Michel Barnier: ‘difficult to be optimistic’

“A trade deal would reduce at least some of those headaches, so if the UK Government want to help this sector and the wider UK export economy, now is the time for compromise to deliver that.”

His comments come as the EU’s chief negotiator Michel Barnier calls on European leaders to lobby Prime Minister Boris Johnson to drop his negotiating red lines in a final bid to break the months of bitter deadlock.

Mr Barnier said his efforts to broker a free-trade agreement are on the verge of failure because he cannot convince his opposite number in the UK David Frost to move closer to the bloc’s demands for a regulatory level-playing field and access to Britain’s fishing waters for EU vessels.

“It’s difficult to be optimistic at the moment,” said Mr Barnier ahead of talks which are due to resume on 7 September.

Confidence rises

Another survey shows business confidence in Scotland rose two points during August.

According to the latest Business Barometer from Bank of Scotland Commercial Banking the majority of firms continued to see demand negatively affected during August.

Two-thirds (65%) experienced a fall in demand for their products and services, up one point on the month before.
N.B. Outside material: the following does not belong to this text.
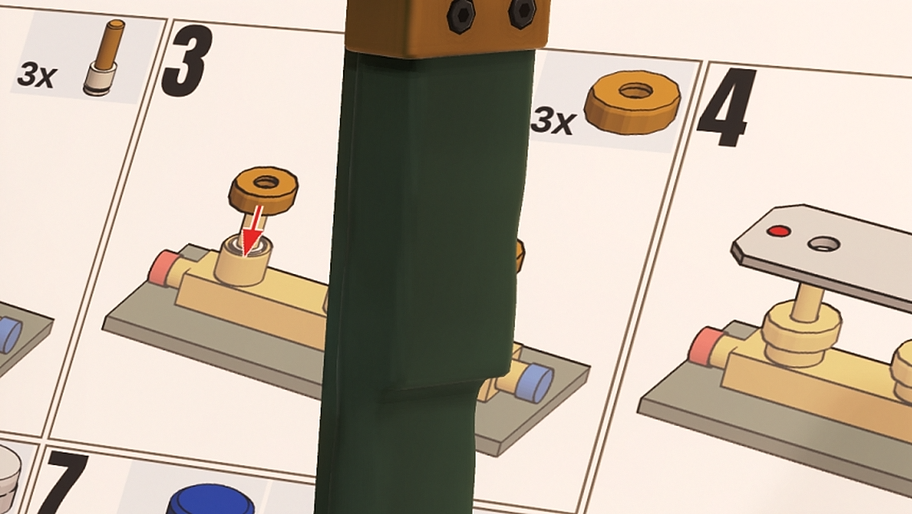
Meanwhile, 10% experienced an increase in demand, up one point from July.

Of the 57% of businesses reporting disruption to their supply chain during August, 27% expected the situation to improve within three months, while 7% expected it would take more than 12 months to return to normal levels.

Fraser Sime, regional director for Scotland at Bank of Scotland Commercial Banking, said: “August marks the second consecutive month where we’ve seen a slight improvement in overall business confidence.

“However, Scottish firms remain more pessimistic than their counterparts across the English regions and Wales – largely a reflection of the fact that Scotland is behind the rest of the UK in its emergence from lockdown.”